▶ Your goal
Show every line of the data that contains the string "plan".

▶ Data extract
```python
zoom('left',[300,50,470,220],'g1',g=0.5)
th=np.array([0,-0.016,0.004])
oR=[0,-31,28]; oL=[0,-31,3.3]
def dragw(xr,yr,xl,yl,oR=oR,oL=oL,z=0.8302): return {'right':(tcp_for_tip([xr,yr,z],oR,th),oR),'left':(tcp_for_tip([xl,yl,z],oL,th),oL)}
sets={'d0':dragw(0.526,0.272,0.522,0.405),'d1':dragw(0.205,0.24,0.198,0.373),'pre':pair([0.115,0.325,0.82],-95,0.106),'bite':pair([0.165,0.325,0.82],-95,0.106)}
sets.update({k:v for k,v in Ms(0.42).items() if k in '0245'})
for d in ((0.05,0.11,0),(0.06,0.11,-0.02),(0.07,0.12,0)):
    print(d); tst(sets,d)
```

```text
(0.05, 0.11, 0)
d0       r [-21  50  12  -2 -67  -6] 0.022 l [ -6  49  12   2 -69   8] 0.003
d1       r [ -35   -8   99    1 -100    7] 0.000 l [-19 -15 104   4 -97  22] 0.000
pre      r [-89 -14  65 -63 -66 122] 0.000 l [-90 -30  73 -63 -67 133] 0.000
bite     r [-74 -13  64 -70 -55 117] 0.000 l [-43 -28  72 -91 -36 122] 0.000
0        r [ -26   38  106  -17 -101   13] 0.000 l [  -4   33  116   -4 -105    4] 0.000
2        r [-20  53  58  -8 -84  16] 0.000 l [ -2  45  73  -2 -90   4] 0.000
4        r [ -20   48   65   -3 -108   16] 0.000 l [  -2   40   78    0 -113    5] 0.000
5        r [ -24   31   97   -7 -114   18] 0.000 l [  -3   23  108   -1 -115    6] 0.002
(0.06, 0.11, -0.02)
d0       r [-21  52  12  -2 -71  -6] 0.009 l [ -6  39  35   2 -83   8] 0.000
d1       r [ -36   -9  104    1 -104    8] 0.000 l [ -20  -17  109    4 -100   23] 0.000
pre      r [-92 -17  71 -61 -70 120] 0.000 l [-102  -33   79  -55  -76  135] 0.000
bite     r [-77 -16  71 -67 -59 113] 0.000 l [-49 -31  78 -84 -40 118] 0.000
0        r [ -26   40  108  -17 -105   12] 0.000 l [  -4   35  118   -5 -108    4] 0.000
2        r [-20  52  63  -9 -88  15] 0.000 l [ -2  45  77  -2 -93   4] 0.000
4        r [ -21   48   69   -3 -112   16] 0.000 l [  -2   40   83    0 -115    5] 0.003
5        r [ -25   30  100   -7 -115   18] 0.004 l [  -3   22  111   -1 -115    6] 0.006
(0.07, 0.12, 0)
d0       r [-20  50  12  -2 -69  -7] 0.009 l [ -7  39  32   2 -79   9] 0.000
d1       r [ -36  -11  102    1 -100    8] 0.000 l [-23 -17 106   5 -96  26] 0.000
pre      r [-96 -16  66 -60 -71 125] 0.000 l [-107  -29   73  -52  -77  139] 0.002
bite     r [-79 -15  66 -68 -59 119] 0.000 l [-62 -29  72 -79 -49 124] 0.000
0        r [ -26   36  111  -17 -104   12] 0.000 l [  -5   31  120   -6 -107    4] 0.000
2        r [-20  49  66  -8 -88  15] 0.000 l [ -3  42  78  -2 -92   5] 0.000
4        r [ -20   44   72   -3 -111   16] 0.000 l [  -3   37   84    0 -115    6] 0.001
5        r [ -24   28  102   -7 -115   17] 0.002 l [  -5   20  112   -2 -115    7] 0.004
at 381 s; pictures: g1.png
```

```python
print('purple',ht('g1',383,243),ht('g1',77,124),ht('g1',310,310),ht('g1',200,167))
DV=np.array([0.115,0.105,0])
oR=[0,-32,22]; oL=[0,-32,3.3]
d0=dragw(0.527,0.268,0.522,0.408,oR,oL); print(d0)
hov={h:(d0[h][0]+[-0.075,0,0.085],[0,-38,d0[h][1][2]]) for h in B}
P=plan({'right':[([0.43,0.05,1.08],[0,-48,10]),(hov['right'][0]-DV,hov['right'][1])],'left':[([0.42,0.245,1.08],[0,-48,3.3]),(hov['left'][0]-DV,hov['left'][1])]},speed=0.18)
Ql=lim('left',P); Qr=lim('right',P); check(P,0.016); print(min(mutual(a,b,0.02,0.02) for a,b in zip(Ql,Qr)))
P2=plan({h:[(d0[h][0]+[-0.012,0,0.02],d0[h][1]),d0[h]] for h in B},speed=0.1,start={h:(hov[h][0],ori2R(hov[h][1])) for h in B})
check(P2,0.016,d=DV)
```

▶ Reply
P=plan({'right':[([0.43,0.05,1.08],[0,-48,10]),(hov['right'][0]-DV,hov['right'][1])],'left':[([0.42,0.245,1.08],[0,-48,3.3]),(hov['left'][0]-DV,hov['left'][1])]},speed=0.18)
P2=plan({h:[(d0[h][0]+[-0.012,0,0.02],d0[h][1]),d0[h]] for h in B},speed=0.1,start={h:(hov[h][0],ori2R(hov[h][1])) for h in B})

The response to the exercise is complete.